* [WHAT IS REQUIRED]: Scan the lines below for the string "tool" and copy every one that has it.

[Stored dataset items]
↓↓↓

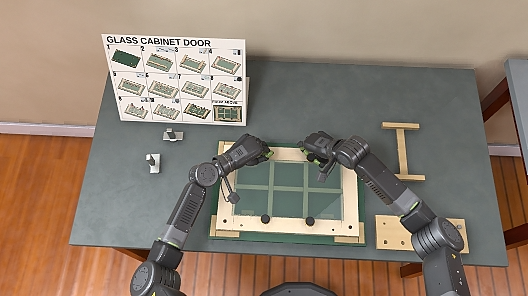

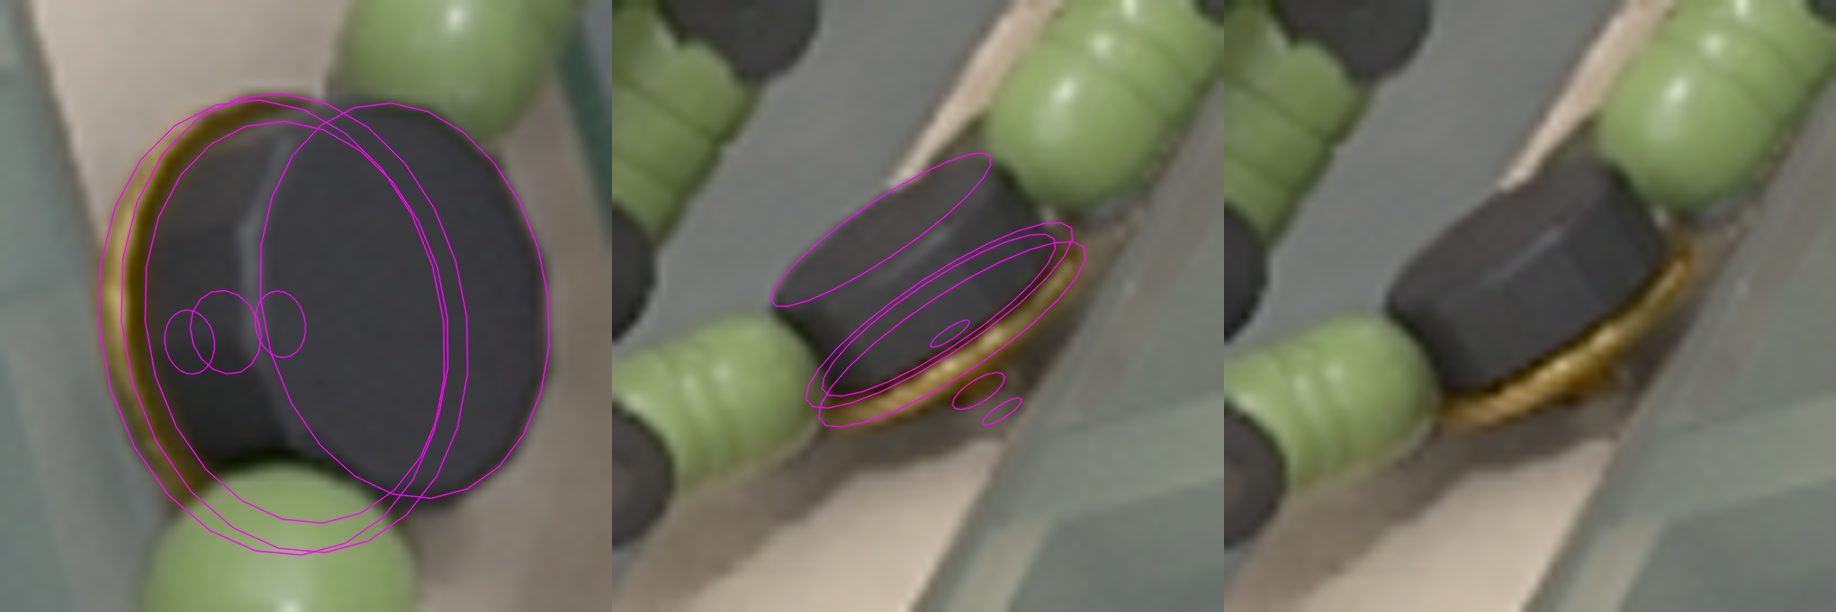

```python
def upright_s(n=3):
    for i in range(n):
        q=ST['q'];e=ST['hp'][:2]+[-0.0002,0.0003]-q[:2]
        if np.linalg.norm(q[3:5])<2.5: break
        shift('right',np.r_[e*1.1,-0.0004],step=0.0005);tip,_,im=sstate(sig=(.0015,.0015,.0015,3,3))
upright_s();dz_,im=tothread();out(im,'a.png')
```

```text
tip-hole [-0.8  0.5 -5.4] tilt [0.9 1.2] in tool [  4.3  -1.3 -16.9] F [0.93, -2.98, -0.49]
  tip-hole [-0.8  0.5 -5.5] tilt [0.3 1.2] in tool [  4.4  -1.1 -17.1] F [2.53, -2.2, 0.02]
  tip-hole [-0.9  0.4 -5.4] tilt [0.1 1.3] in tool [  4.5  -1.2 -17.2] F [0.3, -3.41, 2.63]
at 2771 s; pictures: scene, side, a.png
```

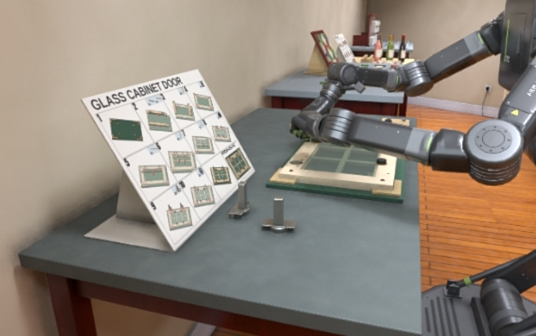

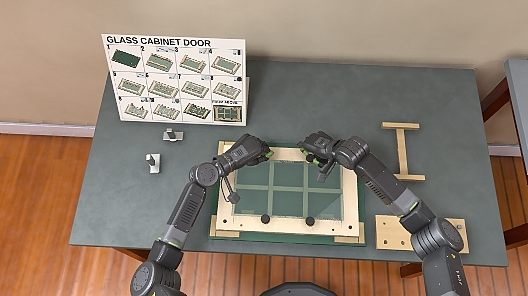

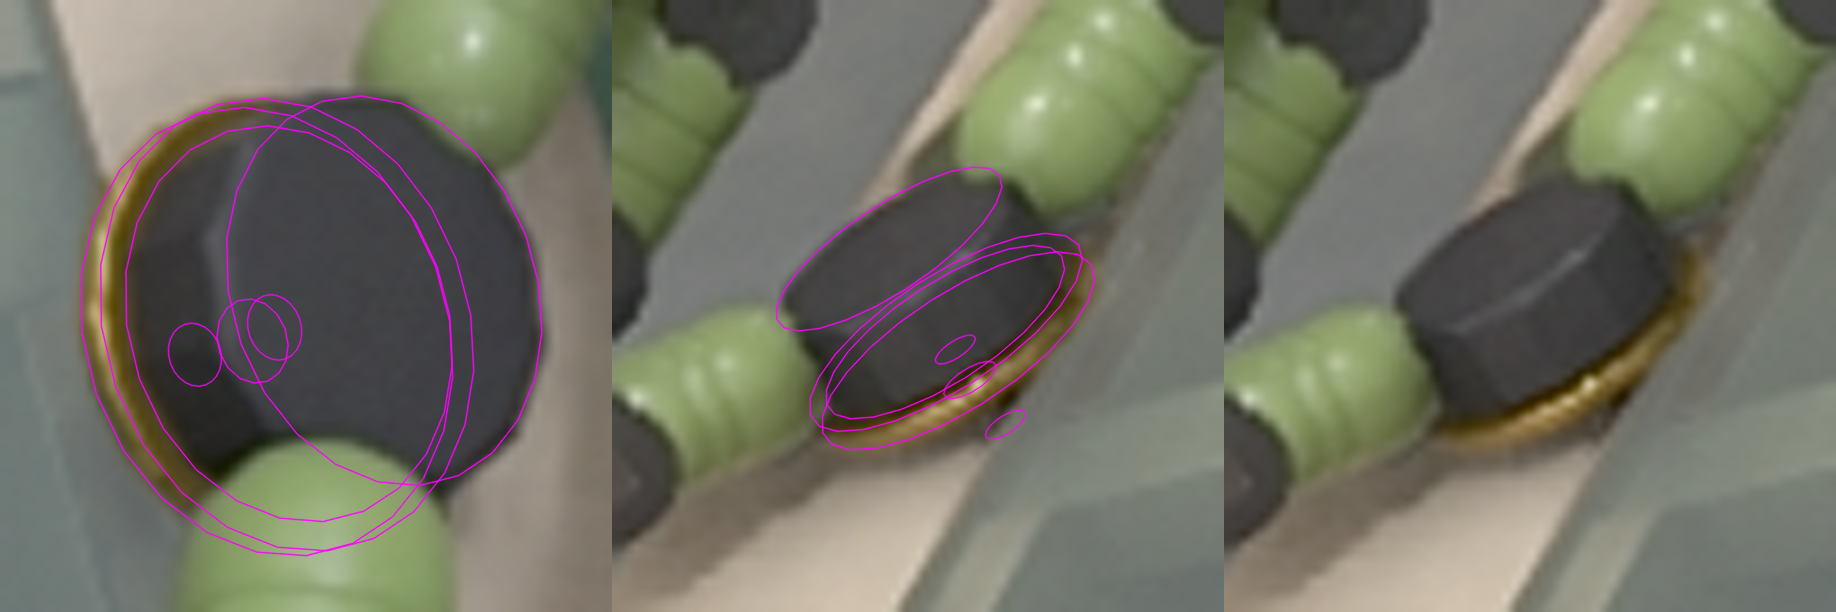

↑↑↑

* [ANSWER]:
tip-hole [-0.8  0.5 -5.4] tilt [0.9 1.2] in tool [  4.3  -1.3 -16.9] F [0.93, -2.98, -0.49]
  tip-hole [-0.8  0.5 -5.5] tilt [0.3 1.2] in tool [  4.4  -1.1 -17.1] F [2.53, -2.2, 0.02]
  tip-hole [-0.9  0.4 -5.4] tilt [0.1 1.3] in tool [  4.5  -1.2 -17.2] F [0.3, -3.41, 2.63]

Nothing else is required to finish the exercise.